La fontaine Saint-Jean est inaugurée en 1864 grâce à la somme offerte par Henri Lainville, natif de Melun, qui choisit la place aménagée en 1737 pour l'installer. Cette fontaine inspirée du style Renaissance est exécutée par le sculpteur et orfèvre Jean-Baptiste Klagmann (1810-1867), et le fondeur Durenne. Klagmann est l'auteur de nombreuses sculptures décoratives à Paris, telle la fontaine de la place Louvois, réalisée en 1839, qui présente des traits communs avec la fontaine Saint-Jean : elle est en fonte de fer, constituée de deux bassins superposés, ornée de figures symbolisant des fleuves français, et possède un décor de masques et de têtes d'animaux.

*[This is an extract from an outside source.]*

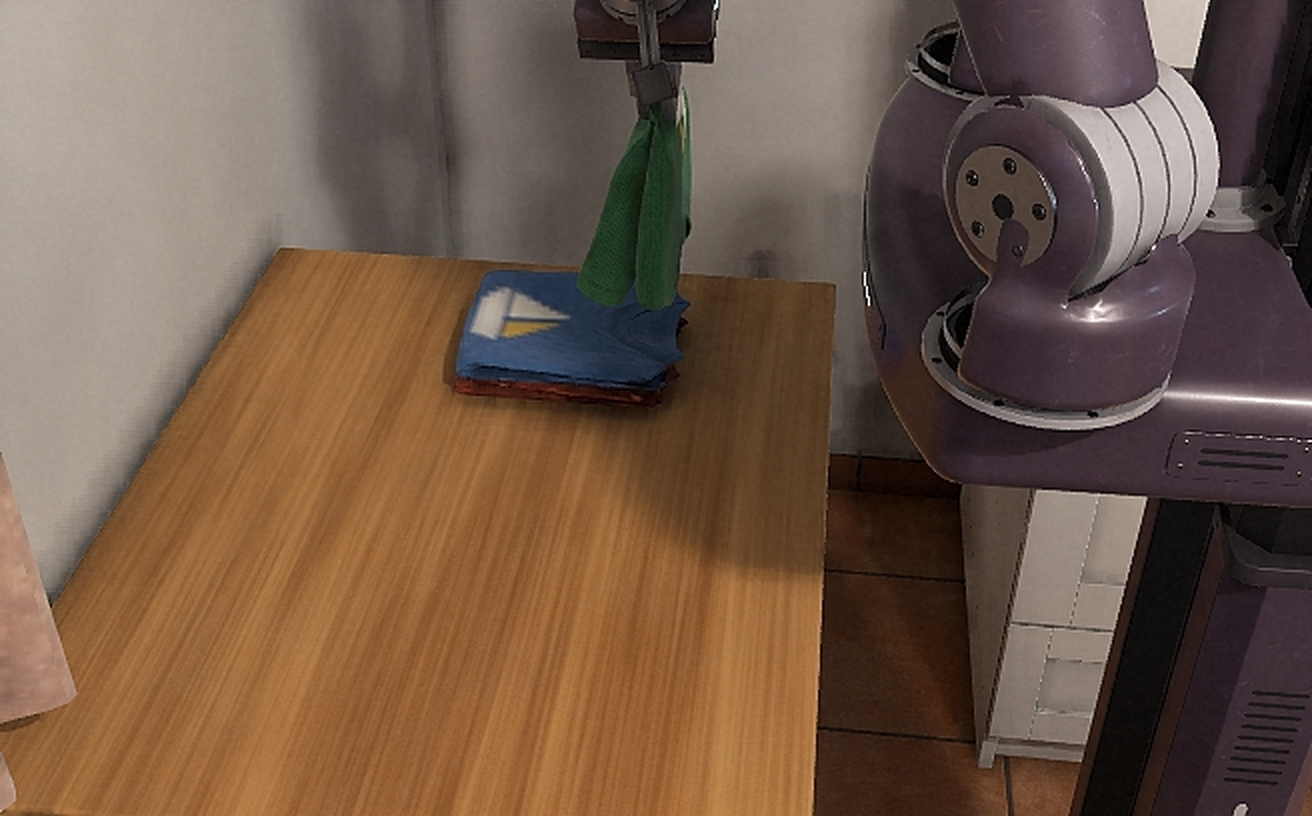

Les trois statues allégoriques, dans la partie supérieure de la fontaine Saint-Jean, représentent les trois fleuves arrosant le département : la Seine (portant une corne d'abondance), la Marne (tenant une faucille et des épis de blé), et l'Yonne (tenant une rame). La création de quatre bornes-fontaines d'angle fournissant de l'eau aux habitants était une condition au don d'Henri Lainville. Le projet représentant des enfants est exécuté en 1866 par le fondeur Ducel, qui reprend les génies ornant le tombeau du coeur de François II (Basilique de Saint-Denis). La fontaine était alimentée par les eaux de la source Saint-Liesne avant de recevoir l'eau de la ville en circuit continu.